Maturidilere göre, peygamberin günahtan korunmuş olması, onu tâate zorlamadığı gibi; günah işlemekten de aciz bırakmaz. Ancak ismet, Allah’ın bir lütfu olup, peygamberi hayır yapmaya sevkeder, kötülükten de alıkor. Fakat ilâhi imtihanın gerçekleşmesi için onda yine de irâde mevcuttur (Sabunî, el-Bidâye, terc. Bekir Topaloğlu, Ankara 1979, s. 121-122). İsmet, peygamberler iğin gerekli bir sıfattır. Çünkü peygamberlerin günah işlemeleri, yalan söylemeleri caiz olsaydı; verdikleri haberlerin doğruluğuna güvenilmezdi. Bu durum, onların Allâh’ın hucceti olma özelliklerine gölge düşürürdü.

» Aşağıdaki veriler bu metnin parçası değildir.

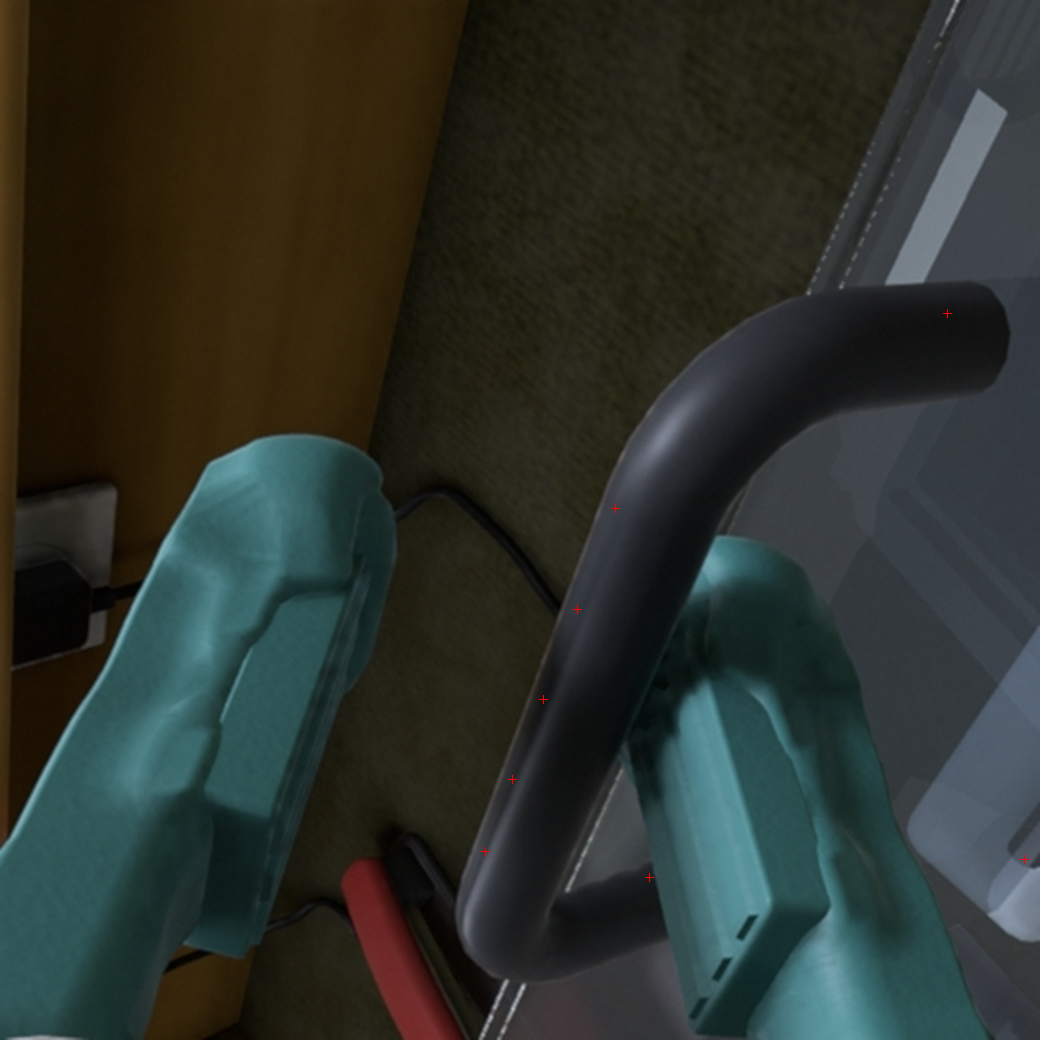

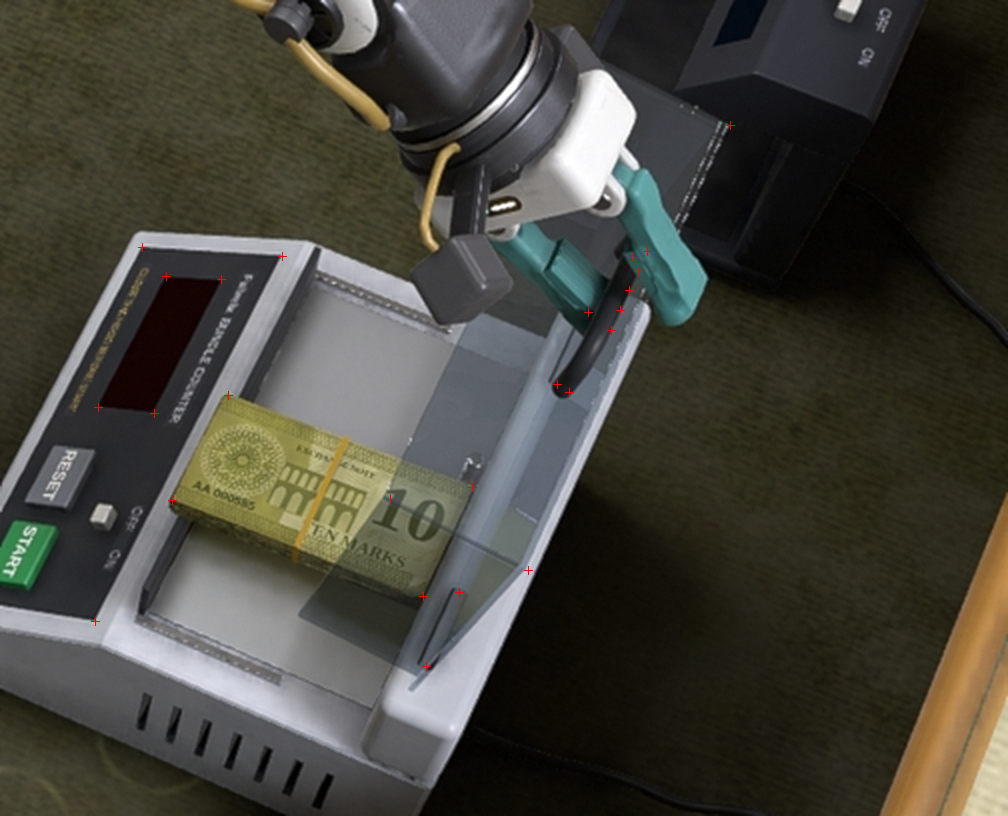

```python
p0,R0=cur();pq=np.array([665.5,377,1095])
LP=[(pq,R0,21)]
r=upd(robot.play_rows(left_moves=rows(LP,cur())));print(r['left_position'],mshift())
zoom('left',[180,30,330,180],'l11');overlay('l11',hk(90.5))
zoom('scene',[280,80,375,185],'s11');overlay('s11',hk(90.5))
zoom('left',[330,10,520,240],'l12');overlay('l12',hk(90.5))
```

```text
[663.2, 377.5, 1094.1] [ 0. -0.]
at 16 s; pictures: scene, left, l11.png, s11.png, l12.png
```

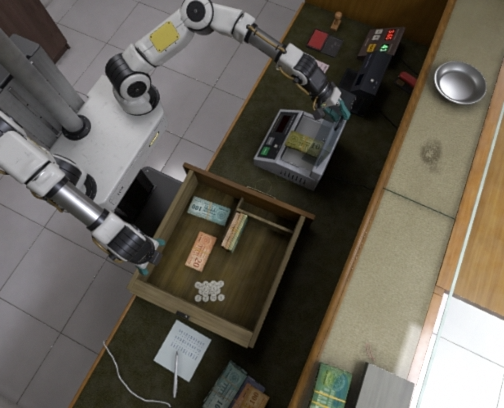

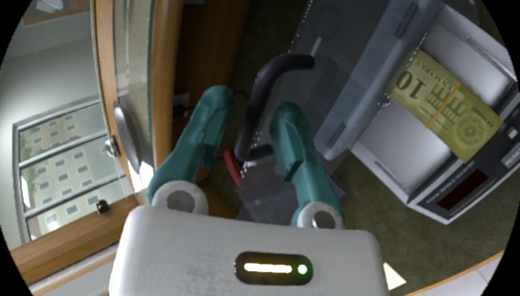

Peygamberlerden günah (fısk) sâdır olsaydı, bu onların şâhitlik ehliyetini ortadan kaldırırdı. Kur’an’da: “Ey iman edenler! Size bir fâsık haber getirirse, onun doğruluğunu araştırın” (Hucurat, 49/6) buyurulur. Yüce Allah fâsığın şehâdetini kabulde tedbirli olmayı ve duraksamaya emrediyor. Peygamberden fıskın sudûru halinde dünyadaki şahitliği düşünce; ahiretteki ümmetine olan şahitliği de düşer. Halbuki Kur’an’da, “Böylece sizi orta bir ümmet yaptık ki, insanlara şâhit olasınız. Peygamber de size şâhit olsun ” (el-Bakara, 2/ 143). Kıyamette şâhitliği bildirilen kimsenin, dünya şâhitiği de teyid edilmiş olmaktadır (er-Râzî, İsmetü’l-Enbiyâ, Kahire 1986, s. 41-42; Mefatih’ul Gayb, III, 8).

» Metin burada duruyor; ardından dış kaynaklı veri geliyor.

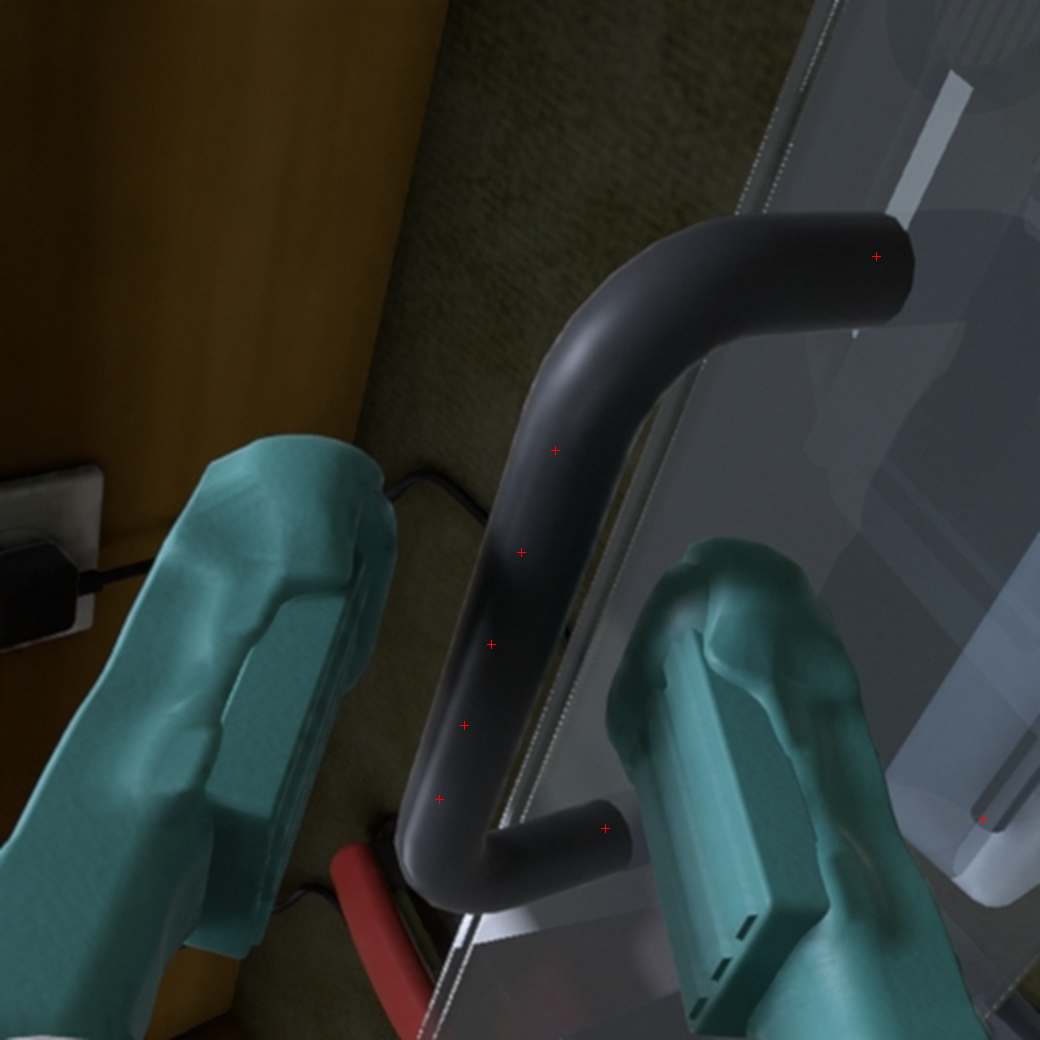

Peygamberler iyiliği emir ve kötülükten sakındırmaya çalışırlar. Kendileri tâatı terkedip, masıyeti işleselerdi, şu ayetlerin muhatabı olurlardı:
“İnsanlara iyiliği emredip kendinizi unutuyor musunuz?” (el-Bakara, 2/44); “Ey insanlar, niçin yapmayacağınız şeyi söylüyorsunuz! Yapamayacağınız şeyi söylemek Allah nezdinde en sevilmeyen bir şeydir” (es-Sâf, 61/2-3). Diğer yandan, uyanlarının onları kötülükten menetmeleri gerekirdi ki bu, peygambere karşı bir zorlama ve eziyet olurdu. Kur’an’da bu yasaklanmıştır. “Allâh ve Resulüne eziyet edenleri, o, dünya ve ahirette lanetledi” (el-Ahzâb, 33/23; er-Râzî, Mefâtihu’l-Gayb, III, 8; İsmetü’l E’nbiyâ, s. 42, 43).

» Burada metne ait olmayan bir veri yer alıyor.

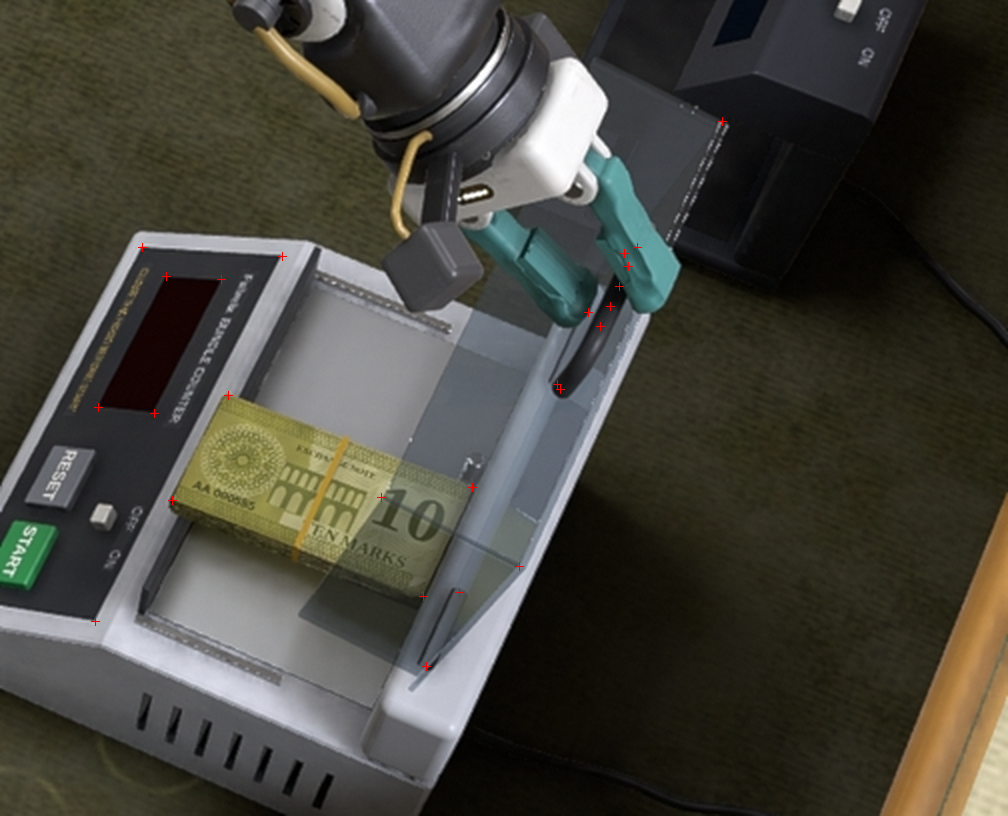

Ehl-i sünnete göre, peygamberlerin masum oluşu vahiyden sonra sabittir. Kur’an-ı Kerim’de bazı peygamber kıssaları anlatılırken, onların günah işlediklerini düşündüren örneklere rastlanır. Hz. Adem’in cennette yasak meyveyi yemesi (el-Bakara, 2/35-37; el-A ‘râf. 7/20, 21, 23); Nuh aleyhiselâmın iman etmeyen oğlunu gemiye almak iğin duâ etmesi (Hud, 11/45-47); Hz. İbrahim’in putları kendi kırdığı halde, kavmine kimin kırdığını büyük puttan sormalarını istemesi (el-Enbiyâ, 21/57, 62, 63); Hz. Lût’un eş cinsel erkeklere kendi toplumunun kızlarını teklif etmesi (Hud, 11/77-79); Hz. Musa’nın bir şahsın ölümüne sebep olması (Kasas, 28/15); Hz. Yunus’un kavmini izinsiz terketmesi (el-Enbiyâ, 21 /87-88); Hz. Davud’un davacıyı dinleyip davalıyı dinlemeden davacı lehine hüküm vermesi (Sâd, 38/21-25); Hz. Muhammed’in kâfirlerin reislerini İslâm’a davet ettiği sırada gelip, soru soran ve bir ama olan Abdullah b. Ümmü Mektûm’a yüzünü buruşturması ve sırtını dönmesi (Abese, 80/1-12) örnek verilebilir. Ancak bu ve benzeri peygamber kıssalarında görülen hallerin bazıları ya peygamberlikten önceye aittir veya bunlarla ilgili nakiller muteber değildir. Bazıları da peygamberlerin şanına yakışacak biçimde açıklanmıştır. Çünkü eğer peygamberlerin günah işlemesi mümkün olsaydı, onların sözüne güvenilmez ve böylece ilâhî huccet gerçekleşmiş olmazdı.